Wednesday, February 27, 2008

a 'goodbye brighter' piece

found this, to my great surprise, in the boxes from the move - dates from early 1994, i guess. note no editing out of all the embarrassing bits, including the wrong words, the wrong adjectives, the cringeworthy opening, and attributing entirely the wrong song title to one of my favourite songs. i was quite intrigued to find that a number of these memories were just as vivid when writing brighter reissue reviews many yrs later...

"I was talking to Tim Chippington (Orlando, Waccamole, Timbertoes, namedrop, namedrop) about Brighter's last EP, 1992's piquant "Disney"; we were lamenting the fact how it sounded like an epitaph. The closing tracks were "Never Ever" (chorus: "Goodbye, goodbye...") and the gorgeous "End", in which the melodies scuttle obliquely behind Keris Howard's evocative singing: "Maybe this could be the end..."
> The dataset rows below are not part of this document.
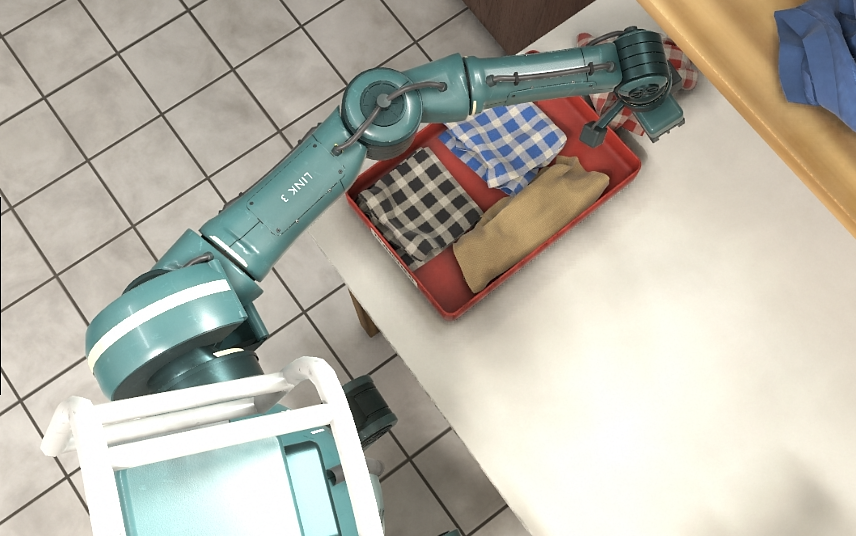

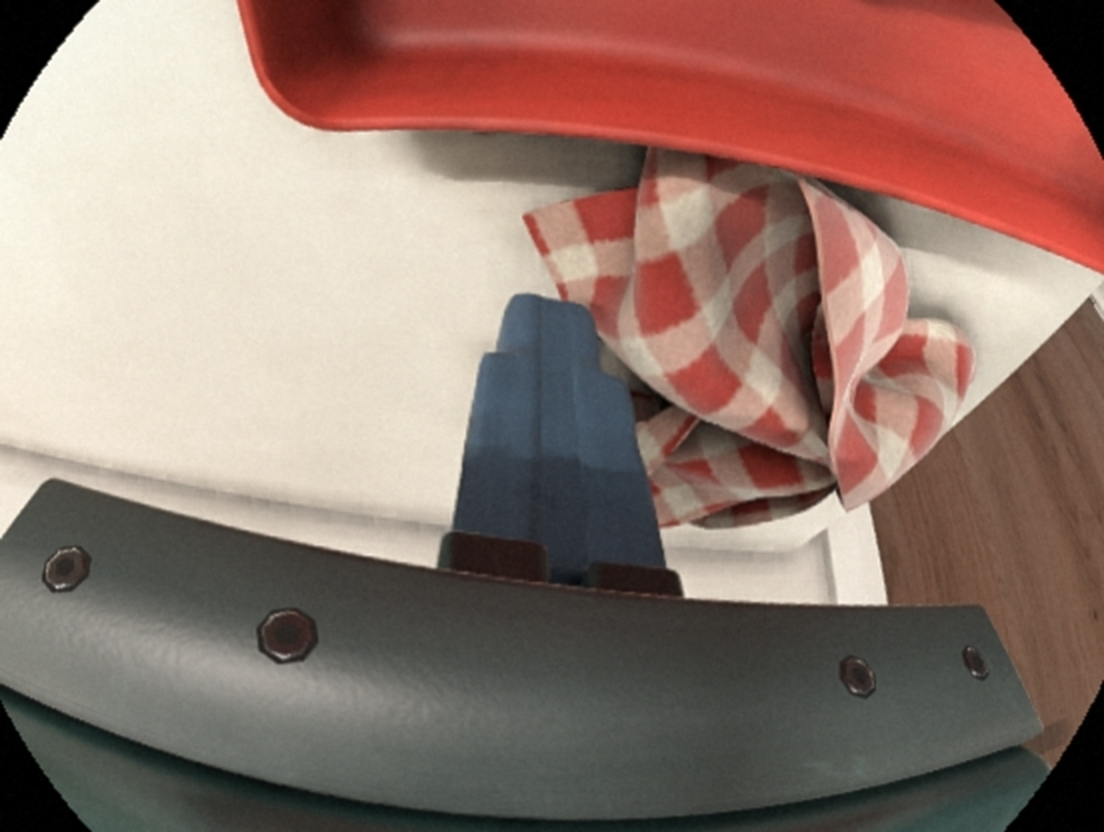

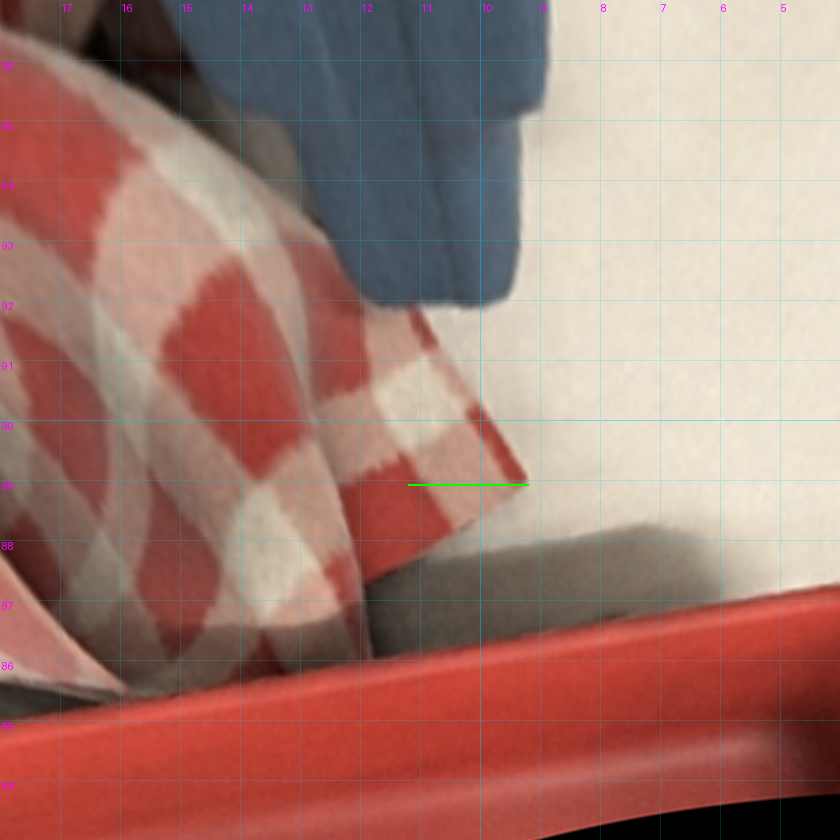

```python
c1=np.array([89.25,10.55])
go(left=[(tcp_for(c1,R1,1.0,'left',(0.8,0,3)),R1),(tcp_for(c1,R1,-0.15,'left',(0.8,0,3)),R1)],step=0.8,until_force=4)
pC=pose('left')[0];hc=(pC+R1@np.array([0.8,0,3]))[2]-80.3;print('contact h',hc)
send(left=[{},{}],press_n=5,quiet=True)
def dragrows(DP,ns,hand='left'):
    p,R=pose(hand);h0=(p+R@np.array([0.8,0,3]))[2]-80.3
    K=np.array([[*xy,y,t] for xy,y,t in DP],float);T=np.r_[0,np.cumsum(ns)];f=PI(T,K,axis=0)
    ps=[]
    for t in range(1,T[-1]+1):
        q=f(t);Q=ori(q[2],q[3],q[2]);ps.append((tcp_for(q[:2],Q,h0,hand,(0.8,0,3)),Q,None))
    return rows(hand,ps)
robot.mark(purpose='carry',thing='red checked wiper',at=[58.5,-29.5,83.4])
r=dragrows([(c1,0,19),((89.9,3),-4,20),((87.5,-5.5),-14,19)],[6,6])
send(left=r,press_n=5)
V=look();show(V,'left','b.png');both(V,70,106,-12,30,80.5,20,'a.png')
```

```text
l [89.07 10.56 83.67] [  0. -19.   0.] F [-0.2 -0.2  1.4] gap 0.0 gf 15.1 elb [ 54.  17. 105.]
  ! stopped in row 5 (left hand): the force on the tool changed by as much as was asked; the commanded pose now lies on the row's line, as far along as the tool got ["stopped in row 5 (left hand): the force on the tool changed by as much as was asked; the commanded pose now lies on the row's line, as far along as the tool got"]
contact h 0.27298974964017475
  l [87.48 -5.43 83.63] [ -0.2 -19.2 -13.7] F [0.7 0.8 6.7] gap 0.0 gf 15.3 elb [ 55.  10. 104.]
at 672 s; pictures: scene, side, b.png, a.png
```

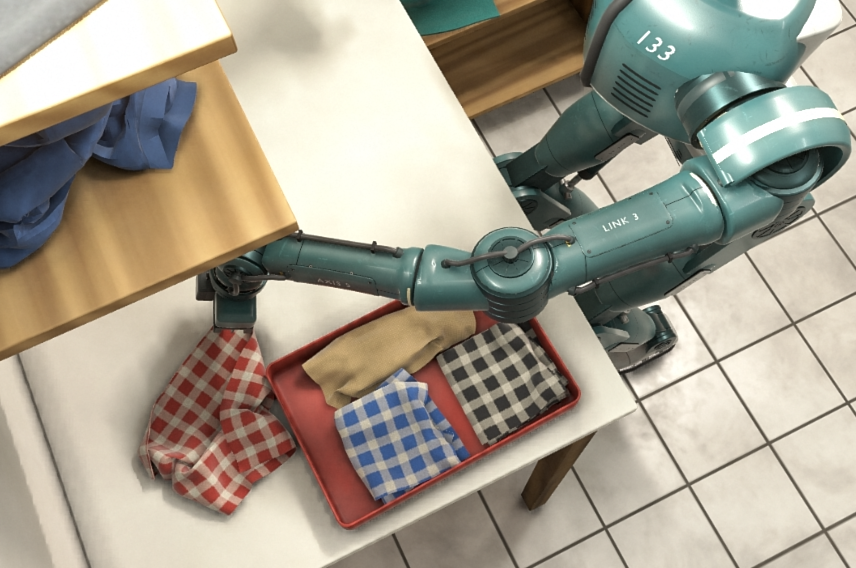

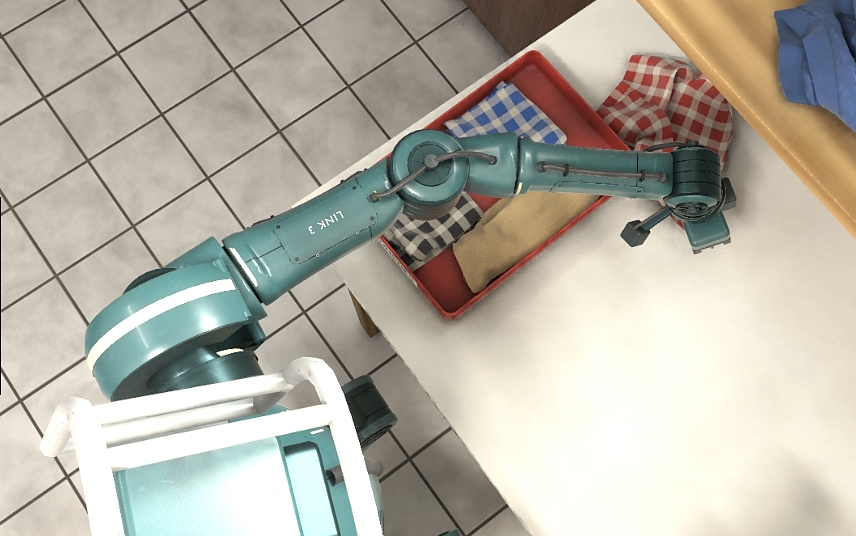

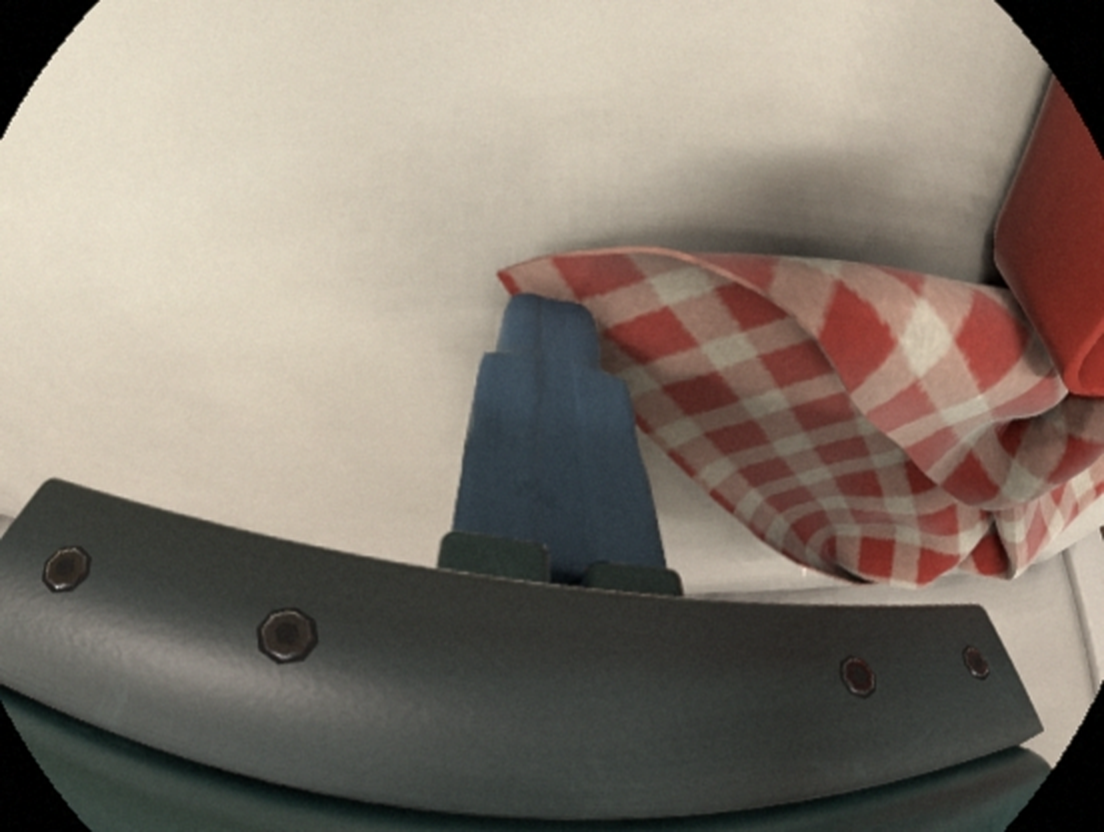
Brighter were hardly the longest lived or highest profile band, but every little thing they did was... well, magical. Consisting of a series of drum machines, plus Keris (words and guitars), Alison (guitar and Eric Cantona T-shirt) and Alex (bass and boyish features), they emerged from Sussex with "Around The World In Eighty Days", a lush, slow, deeply dreamy EP compared in the press to the Mary Chain and the Cocteaus, but probably baring closer comparison at the time to the gentler moods of labelmates the Field Mice or St. Christopher.

But with Brighter, there was such a sense of personal politics, of justified world weariness... a thread running through thier early torch song "Tinsel Heart", with its evocation of, "this stinking little country", the beautiful "Christmas", still my favourite ever song, and the overpowering "Poppy day", which mourned the passing over of purity ("she used to have a soul. but you get a good price for those"). And all the time the band were musically maturing.

"Noah's Ark" was "Around The World" part two, a similarly flawless guitar-strewn exercise in soft whispers and melancholy. Not until 1991's "Laurel" did the music start to breathe, freed by slight arrangements, an almost total absence of percussion, and touches of keyboard on "Frostbite" and "Summer Becomes Winter". The lyrics remained simplistic metaphors on both love and life, and this set up the brilliant final EP. Opening with "Killjoy", a typically bitter, winding guitar-picking anthem, it peaked with "Hope Springs Eternal", which will forever to me ring with the disappointment of the last election. "Has our fight just gone ?" - another song about giving in.

I saw them first in May 1991, supporting the Orchids and the Hit Parade at the Islington Powerhaus. They were awesome, in an unassuming, self-absorbed kind of way: even a version of Depeche Mode's "I Just Can't Get Enough" seemed to fit perfectly into their gossamer-gentle scheme of things. It was, pathetically and frighteningly, like love at first sight. Subsequent gigs in Oxford and Bristol demonstrated an alarming inability to break out from their on-stage insularity, but my correspondents from the South East assured me that they tore the house down in a bizarre appearance in front of the assorted hooded tops at Writtle Agricultural College.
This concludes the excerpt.